Okulu yaptırmanın verdiği haz, birçok işin önüne geçti, yeni hedef koydu:
- Güney’e bir de meslek yüksek okulu yaptırmak isterim.
Bu durumda Pamukkale Üniversitesi Güney’de bir meslek yüksek okulu düşünür mü?
24 KİLOMETRE TERAS YAPTI 5 BİN CEVİZ, 2 BİN 500 BADEM DİKTİ
PAMUKKALE Şarapçılık Satış ve Pazarlama Direktörü Selda Tokat davet etti, Denizli’nin Güney ilçesinde yarım günlük bir tur yaptık. Fabrikanın bahçesine girdiğimizde Yönetim Kurulu Başkanı Yasin Tokat, yıllık üretimi 5.5 milyon litreyi bulan şaraphaneye yeni gelen üzümlerin işlenmesiyle ilgileniyordu.
Abilerinden Alaettin Tokat ve Şevket Tokat, bahçede üzümlerin üretim bandına boşaltılmasını izliyordu. Yeğeni Saim Tokat, ailenin 3’üncü kuşak temsilcileri Fevzi Tokat ile Yasin Tokat da işlerin başındaydı.
Pamukkale Şarapları Yönetim Kurulu Başkanı Yasin Tokat, fabrika turu sonrası bizi 1100 metre rakımlı Ali Eren Dağı’na çıkardı:
- Babamız buralarda hayvan otlatmak üzere 2 bin dönüm arazi almıştı. 6 kardeş kura çektik, araziyi paylaştık. Bana 380 dönümlük pay düştü. Ek alımlarla arazim 450 dönümü buldu.
Araziye 5 bin ceviz, 2 bin 500 badem fidanı diktiğini belirtti:
- Fidan dikimi için 24 kilometreyi bulan teraslama yaptım. 100 metrelik artezyenle suya ulaştım, su deposu da inşa ettim. 7 bin 500 fidanı damlama sistemiyle suluyoruz. Bu iş için
1 milyon lira harcadım.
İSTANBUL BOĞAZI’NDA YELKEN FESTİVALİ HAZIRLIĞI
HEDEF Yelken’in ortağı Yiğit Eroğlu’ndan mesaj geldi:
- Hedef Yelken’in 10. yılı vesilesiyle İstanbul Boğazı’nda 29 Ekim’de bir “Yelken Yarışı Festivali” düzenlemeye hazırlanıyoruz.
Festivali düzenleme amaçlarına işaret etti:
- Hedefimiz Türkiye’de yelkenciliği ve yatçılığı ileri düzeye taşımak, dünyada öne çıkarabilmek.

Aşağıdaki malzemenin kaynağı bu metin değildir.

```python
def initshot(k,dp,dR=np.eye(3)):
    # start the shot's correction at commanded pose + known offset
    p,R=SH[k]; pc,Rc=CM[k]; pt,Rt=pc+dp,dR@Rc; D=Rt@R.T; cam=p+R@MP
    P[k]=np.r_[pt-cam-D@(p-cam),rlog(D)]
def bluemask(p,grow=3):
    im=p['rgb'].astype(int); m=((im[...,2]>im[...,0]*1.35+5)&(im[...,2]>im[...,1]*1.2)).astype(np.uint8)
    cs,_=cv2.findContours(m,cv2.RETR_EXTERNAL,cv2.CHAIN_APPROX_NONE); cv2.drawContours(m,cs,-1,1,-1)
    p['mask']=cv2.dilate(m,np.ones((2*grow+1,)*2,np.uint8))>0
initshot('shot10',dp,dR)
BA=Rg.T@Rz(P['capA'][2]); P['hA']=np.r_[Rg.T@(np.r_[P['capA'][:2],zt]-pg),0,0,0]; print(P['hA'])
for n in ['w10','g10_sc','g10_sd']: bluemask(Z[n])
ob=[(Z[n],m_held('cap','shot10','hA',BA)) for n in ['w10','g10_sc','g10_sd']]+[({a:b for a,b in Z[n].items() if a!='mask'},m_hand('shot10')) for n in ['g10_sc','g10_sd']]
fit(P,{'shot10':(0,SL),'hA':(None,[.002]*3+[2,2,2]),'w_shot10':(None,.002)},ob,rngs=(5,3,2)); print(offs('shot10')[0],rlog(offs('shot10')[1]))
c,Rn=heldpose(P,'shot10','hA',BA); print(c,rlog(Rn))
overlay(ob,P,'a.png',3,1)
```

Bugüne kadar farklı yarışlar yapıldığını kaydetti:
- Söz konusu yarışlarda katılımcı sayısı 100’ün üzerine çıkmadı. Amacımız aktif olmayan çok sayıda tekneyi bir gün bile olsa Boğaz’da yelken yapmaya çekmek.
2023 hedefini de paylaştı:
- 29 Ekim 2023’te ulusal-uluslararası rekor katılımlı “İstanbul Boğazı Yelken Festivali” yapmak.
Ulaştırma Bakanlığı’nın hedefini anımsattı:
- Yarışma-festival planımız, Bakanlığın
1 milyon amatör denizci hedefine uyuyor.